Een onderzoek toonde aan dat gedragsmanagementstrategieën in de klas die gericht waren op het herkennen en belonen van positief gedrag effectiever waren dan reactieve en bestraffende strategieën. Ze hielpen bij het vergroten van de academische betrokkenheid van studenten en het gevoel van het welzijn van docenten.
4. Taken opsplitsen
Als uw leerling worstelt of uitdagend gedrag vertoont tijdens bepaalde activiteiten, dan kan de taak te moeilijk zijn. Breek het af, oefen de vaardigheid zelf, en noteer elke individuele stap in de richting van het einddoel.

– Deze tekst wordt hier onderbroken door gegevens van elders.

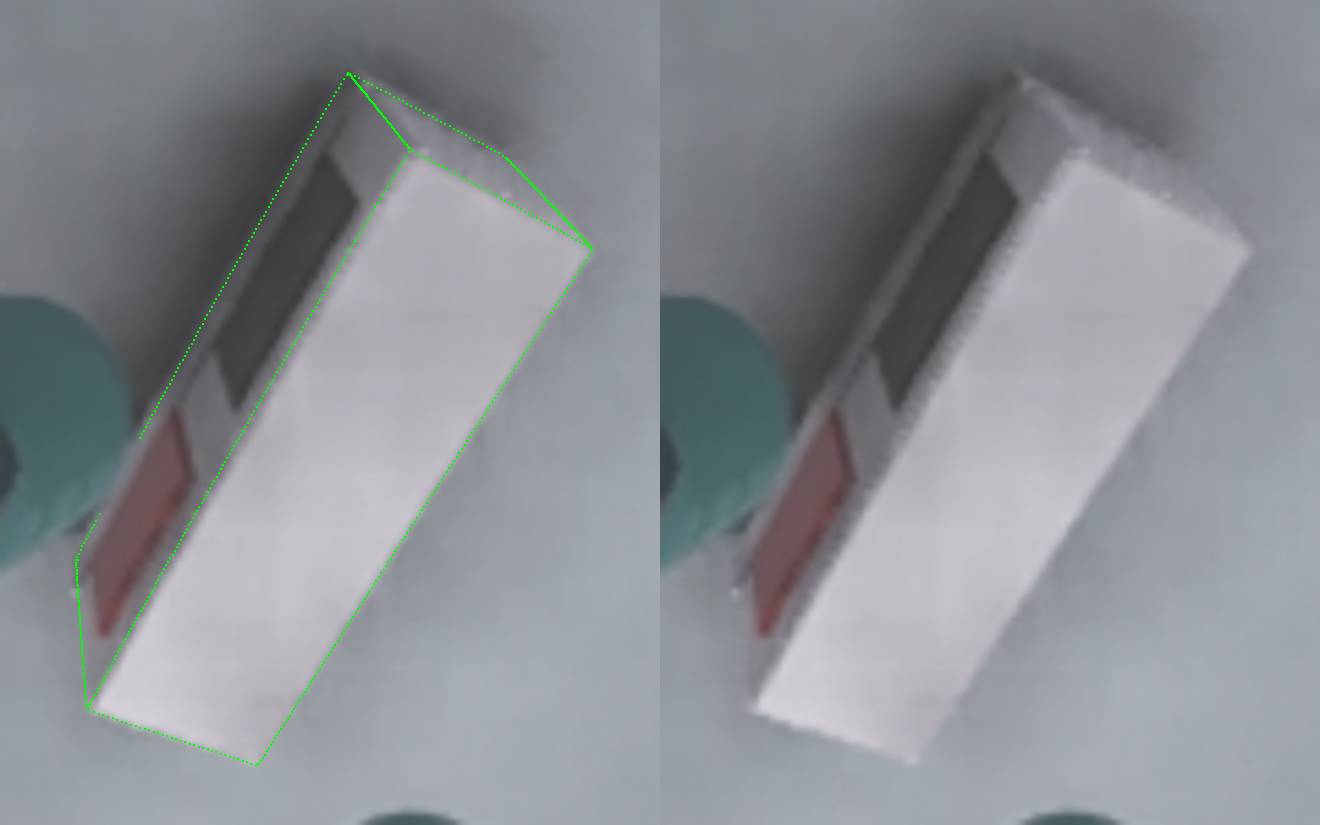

Begin met het aanleren van de eerste stap in de reeks. Bied het niveau van ondersteuning dat uw student nodig heeft om de stap te voltooien, en vervaag uw hulp als de student onafhankelijker wordt. Zodra de student de eerste stap zelfstandig heeft voltooid, voeg de volgende toe, enzovoort.
Deze strategie heet taakanalyse, en het kan een ongelooflijk handige manier zijn om de moeilijkheidsgraad van een taak te veranderen en gerichte ondersteuning te bieden aan studenten die moeite hebben met het leren van een nieuwe vaardigheid.
5. Ontdek waarom kinderen zich gedragen
Decennia van onderzoek heeft aangetoond dat de beste manier om leerlingen met uitdagend gedrag te helpen is door de reden achter dit gedrag te begrijpen. En dan, door de omgeving te veranderen en nieuwe vaardigheden aan te leren waarmee de student op een veiligere en begrijpelijkere manier in zijn behoeften kan worden voorzien.
Uitdagend gedrag in de klas is als een ijsberg. Op het eerste gezicht lijkt het misschien op slaan, schreeuwen, de klas uit rennen, materiaal verscheuren of weigeren deel te nemen. Onder de oppervlakte, leerlingen reageren op een omgeving die ze uitdagend vinden.
Een functionele gedragsbeoordeling is een proces dat docenten helpt te ontdekken wat er zich onder de oppervlakte afspeelt voor de leerling.
Het is een probleemoplossende strategie die is ontworpen om gedragsondersteunende strategieën te ontwikkelen om tegemoet te komen aan de behoeften en vaardigheden van individuele studenten. Onderwijsafdelingen in heel Australië erkennen steeds meer de waarde van dergelijke beoordelingen en bieden handleidingen aan voor docenten en studenten.
We weten dat scholen het aanpakken van uitdagend gedrag in de klas een van de moeilijkste aspecten van hun werk vinden. Het kan leiden tot een burn-out bij de leraar en kan de leerling aanzienlijk schaden.
Onderwijsafdelingen zijn begonnen te investeren in professioneel leren in evidence-based gedragspraktijken. Maar leraren en schoolleiders moeten de waarde van training op dit gebied inzien en ervoor kiezen om deel te nemen, aangezien het momenteel niet verplicht is.
Dit artikel is opnieuw gepubliceerd vanuit The Conversation onder een Creative Commons-licentie. Lees het originele artikel.